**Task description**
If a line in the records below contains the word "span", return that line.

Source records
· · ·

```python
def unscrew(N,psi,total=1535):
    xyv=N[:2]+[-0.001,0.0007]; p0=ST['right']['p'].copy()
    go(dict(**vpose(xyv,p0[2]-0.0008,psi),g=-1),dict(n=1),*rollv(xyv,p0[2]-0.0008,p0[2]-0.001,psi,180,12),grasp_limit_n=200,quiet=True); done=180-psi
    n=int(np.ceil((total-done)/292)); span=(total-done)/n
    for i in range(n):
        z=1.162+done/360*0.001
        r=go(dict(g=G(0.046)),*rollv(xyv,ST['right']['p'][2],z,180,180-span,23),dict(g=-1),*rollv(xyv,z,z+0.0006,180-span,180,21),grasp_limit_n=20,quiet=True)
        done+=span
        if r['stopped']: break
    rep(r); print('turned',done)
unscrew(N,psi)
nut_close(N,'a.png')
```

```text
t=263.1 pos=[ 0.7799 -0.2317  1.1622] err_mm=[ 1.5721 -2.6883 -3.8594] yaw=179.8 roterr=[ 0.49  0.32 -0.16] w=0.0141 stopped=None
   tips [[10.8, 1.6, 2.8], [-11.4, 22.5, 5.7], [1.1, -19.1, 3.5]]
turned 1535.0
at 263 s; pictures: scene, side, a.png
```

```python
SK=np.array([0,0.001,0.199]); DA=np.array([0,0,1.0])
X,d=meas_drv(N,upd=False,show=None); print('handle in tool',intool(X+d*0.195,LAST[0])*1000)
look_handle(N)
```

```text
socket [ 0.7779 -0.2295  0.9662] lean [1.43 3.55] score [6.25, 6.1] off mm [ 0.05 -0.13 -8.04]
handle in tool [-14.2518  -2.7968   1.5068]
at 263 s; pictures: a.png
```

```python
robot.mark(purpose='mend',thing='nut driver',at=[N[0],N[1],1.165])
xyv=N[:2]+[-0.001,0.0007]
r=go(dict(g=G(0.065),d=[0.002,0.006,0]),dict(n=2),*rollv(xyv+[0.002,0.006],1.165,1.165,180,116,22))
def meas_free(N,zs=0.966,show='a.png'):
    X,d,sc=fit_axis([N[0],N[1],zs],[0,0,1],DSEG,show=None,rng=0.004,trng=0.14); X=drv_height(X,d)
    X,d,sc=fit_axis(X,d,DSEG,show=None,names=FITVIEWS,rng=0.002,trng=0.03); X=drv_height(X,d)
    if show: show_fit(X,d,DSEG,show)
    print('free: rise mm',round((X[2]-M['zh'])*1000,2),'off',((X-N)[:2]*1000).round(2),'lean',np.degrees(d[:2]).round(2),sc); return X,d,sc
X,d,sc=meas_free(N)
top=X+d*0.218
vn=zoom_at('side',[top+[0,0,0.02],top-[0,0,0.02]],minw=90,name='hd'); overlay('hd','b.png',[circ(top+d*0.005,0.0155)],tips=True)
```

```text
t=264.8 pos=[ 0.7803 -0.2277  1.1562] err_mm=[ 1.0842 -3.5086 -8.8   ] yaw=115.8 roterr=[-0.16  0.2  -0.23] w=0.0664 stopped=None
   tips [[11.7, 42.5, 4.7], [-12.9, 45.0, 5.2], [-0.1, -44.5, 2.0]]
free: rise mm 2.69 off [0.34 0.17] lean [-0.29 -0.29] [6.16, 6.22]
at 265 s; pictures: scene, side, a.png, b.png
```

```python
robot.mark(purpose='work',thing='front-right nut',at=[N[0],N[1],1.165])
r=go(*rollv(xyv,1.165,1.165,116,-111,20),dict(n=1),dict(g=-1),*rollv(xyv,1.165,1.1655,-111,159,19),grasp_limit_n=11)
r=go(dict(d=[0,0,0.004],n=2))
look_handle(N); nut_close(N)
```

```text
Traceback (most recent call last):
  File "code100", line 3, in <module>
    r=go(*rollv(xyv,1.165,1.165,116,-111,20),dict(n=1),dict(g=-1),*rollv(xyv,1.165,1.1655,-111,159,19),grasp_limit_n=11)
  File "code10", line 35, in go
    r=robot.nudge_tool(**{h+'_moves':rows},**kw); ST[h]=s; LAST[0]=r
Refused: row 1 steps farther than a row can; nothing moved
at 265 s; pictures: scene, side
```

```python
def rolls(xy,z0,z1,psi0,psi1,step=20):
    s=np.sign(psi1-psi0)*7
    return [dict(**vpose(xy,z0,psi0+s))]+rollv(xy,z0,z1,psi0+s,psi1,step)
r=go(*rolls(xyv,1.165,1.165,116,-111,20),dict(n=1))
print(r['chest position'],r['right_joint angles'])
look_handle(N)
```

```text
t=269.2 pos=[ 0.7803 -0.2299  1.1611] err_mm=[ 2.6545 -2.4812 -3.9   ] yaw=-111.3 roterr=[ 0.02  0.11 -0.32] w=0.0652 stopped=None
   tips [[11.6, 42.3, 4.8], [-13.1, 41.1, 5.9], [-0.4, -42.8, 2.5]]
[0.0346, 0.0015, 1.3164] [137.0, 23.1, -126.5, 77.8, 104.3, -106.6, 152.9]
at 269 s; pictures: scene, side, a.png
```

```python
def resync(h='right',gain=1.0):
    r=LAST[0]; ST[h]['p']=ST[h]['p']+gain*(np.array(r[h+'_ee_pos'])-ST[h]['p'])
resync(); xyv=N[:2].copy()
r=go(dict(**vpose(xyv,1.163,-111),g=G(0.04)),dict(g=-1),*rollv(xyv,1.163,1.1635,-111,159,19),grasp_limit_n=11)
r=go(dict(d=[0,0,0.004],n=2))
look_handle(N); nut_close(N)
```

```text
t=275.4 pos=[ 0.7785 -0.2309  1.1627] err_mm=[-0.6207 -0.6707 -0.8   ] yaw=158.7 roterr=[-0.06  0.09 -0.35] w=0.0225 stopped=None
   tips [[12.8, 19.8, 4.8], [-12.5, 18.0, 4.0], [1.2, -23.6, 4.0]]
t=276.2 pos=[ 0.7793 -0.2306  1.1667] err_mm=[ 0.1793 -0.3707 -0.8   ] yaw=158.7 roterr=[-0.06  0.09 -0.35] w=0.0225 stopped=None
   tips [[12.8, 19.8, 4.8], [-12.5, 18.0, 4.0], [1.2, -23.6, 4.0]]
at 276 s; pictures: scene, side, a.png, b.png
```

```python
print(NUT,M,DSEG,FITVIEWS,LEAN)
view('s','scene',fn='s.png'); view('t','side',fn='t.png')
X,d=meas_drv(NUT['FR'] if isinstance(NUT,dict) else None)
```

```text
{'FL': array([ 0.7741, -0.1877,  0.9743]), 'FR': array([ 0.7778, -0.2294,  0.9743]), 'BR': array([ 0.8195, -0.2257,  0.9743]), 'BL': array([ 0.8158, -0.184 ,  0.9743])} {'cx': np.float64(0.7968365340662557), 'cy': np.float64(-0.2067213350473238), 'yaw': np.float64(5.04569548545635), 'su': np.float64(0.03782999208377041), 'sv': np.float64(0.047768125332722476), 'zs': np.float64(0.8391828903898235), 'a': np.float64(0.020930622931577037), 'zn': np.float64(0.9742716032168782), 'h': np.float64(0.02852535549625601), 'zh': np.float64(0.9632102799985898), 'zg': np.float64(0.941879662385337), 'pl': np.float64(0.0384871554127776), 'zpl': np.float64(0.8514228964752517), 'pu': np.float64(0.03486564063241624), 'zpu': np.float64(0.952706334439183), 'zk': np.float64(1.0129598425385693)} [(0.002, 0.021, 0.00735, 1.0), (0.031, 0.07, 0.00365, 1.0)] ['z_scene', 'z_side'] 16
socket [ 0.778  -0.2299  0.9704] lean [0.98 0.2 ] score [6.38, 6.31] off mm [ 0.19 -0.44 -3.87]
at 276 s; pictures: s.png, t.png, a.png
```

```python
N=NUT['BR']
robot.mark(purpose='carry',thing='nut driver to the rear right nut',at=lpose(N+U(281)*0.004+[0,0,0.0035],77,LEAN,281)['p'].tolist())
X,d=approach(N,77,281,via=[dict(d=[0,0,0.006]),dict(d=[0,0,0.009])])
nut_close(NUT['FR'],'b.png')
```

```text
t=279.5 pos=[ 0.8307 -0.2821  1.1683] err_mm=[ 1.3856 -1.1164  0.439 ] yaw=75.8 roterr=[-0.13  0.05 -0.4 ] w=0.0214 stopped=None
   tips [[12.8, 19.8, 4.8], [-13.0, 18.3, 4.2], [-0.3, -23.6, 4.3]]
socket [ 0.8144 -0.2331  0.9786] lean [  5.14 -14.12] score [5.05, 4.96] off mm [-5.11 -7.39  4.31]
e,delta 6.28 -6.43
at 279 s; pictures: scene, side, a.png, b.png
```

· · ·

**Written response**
    n=int(np.ceil((total-done)/292)); span=(total-done)/n
        r=go(dict(g=G(0.046)),*rollv(xyv,ST['right']['p'][2],z,180,180-span,23),dict(g=-1),*rollv(xyv,z,z+0.0006,180-span,180,21),grasp_limit_n=20,quiet=True)
        done+=span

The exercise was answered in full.